Dois senadores, o republicano John Cornyn e a democrata Kyrsten Sinema -que representam Texas e Arizona, dois estados fronteiriços com o México, pediram ao presidente uma resposta contundente.

"É uma loucura e não é nada comparado ao que será nos próximos meses", criticou Donald Trump no podcast da apresentadora americana Lisa Boothe, que fio ao ar nesta segunda-feira de manhã.

"Eles virão aos milhões", previu o ex-presidente republicano, gerando polêmica e retomando o tom de sua campanha após ter permanecido muito discreto desde que deixou a Casa Branca e se mudou para a Flórida.

- Biden discreto -Biden evitou em grande parte o problema até agora, permitindo que sua equipe tomasse a dianteira, mas quando for confrontado com perguntas dos repórteres na quinta-feira, sabe que precisará ir direto ao ponto.

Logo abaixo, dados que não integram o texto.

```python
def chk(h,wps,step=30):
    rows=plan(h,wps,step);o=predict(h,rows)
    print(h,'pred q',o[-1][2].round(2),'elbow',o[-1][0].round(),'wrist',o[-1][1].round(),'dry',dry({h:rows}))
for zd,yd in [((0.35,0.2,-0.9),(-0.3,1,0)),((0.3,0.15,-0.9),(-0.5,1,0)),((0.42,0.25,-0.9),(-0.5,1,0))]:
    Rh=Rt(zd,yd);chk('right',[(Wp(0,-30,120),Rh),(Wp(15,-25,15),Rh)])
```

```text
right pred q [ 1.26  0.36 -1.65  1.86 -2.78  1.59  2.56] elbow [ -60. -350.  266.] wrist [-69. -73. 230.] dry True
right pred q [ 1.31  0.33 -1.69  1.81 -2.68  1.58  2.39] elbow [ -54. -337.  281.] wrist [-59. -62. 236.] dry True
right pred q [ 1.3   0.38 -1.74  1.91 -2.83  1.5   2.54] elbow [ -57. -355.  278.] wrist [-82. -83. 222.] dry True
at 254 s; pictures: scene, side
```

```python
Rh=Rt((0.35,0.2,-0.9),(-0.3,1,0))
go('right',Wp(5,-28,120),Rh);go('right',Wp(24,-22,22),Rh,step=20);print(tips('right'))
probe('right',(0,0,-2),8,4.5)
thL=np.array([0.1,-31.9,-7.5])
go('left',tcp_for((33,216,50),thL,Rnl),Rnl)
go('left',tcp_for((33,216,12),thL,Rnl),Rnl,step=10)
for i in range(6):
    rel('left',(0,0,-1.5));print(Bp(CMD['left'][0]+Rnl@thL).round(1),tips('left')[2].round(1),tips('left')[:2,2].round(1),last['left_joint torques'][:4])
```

Questionado na noite de domingo em seu retorno de um fim de semana em Camp David, o presidente foi evasivo: O senhor pretende visitar a fronteira? "Em algum momento, sim." O senhor não sente a necessidade de ver por si mesmo o que está acontecendo? "Eu sei o que está acontecendo", respondeu.

Outro detalhe revelador é que os últimos dez tuítes de Biden falam sobre máscaras, vacinação, Dia de São Patrício, plano de estímulo econômico, mudanças climáticas, violência contra os asiático-americanos, mas não há menção da situação na fronteira com o México.

Esta crise afeta os planos da Casa Branca, que pretendia continuar fortalecendo a campanha "Help is here" (Ajuda está aqui) para sublinhar os méritos do gigantesco plano de ajuda à economia (de 1,9 trilhão de dólares) aprovado pelo Congresso e muito popular entre a população americana.

O único deslocamento presidencial da semana está marcado para esta terça-feira, em Ohio, para destacar o impacto positivo do "American Rescue Plan" (Plano de Resgate Americano) no setor sanitário.

Mas enquanto legisladores de ambos os campos multiplicam suas idas à fronteira e as primeiras fotos de menores desacompanhados - o centro da polêmica - são divulgadas, a presidência não consegue explicar como pretende agir.

Biden prometeu acabar com "uma vergonha moral e nacional" herdada de seu antecessor, referindo-se à separação de milhares de famílias de migrantes, algumas das quais ainda não foram reunidas.

Apesar das crianças não serem mais separadas das famílias, a chegada de um número significativo de menores desacompanhados é uma realidade.

"A fronteira não está aberta. A maioria das pessoas está sendo recusada", garantiu nesta segunda-feira a porta-voz da Casa Branca, Jen Psaki. "Em relação às crianças, estamos trabalhando para que o processo seja o mais rápido possível", completou.

- Sem acesso -O chefe do Departamento de Segurança Interna (DHS), Alejandro Mayorkas, amplamente criticado por suas mensagens às vezes confusas, não desmentiu a informação de que há 5.200 crianças atualmente detidas em centros para adultos nas fronteiras, bem acima do pico registrado durante a presidência de Trump.

O senador democrata Chris Murphy afirmou na última sexta-feira, depois de visitar um desses centros polêmicos, que "centenas de crianças" foram "amontoadas em grandes salas abertas".

Em um artigo de opinião publicado no The Washington Post, o fotógrafo John Moore, autor de um livro sobre a fronteira dos Estados Unidos com o México, se mostrou indignado com a mudança da política de "tolerância zero" (para com os imigrantes) de Trump para o "acesso zero" (dos jornalistas) com Biden.

"O atual governo veio com a promessa de tornar a política de imigração dos Estados Unidos mais humana e transparente. Mas está falhando nesse segundo ponto, então é difícil ter uma ideia do primeiro", escreveu.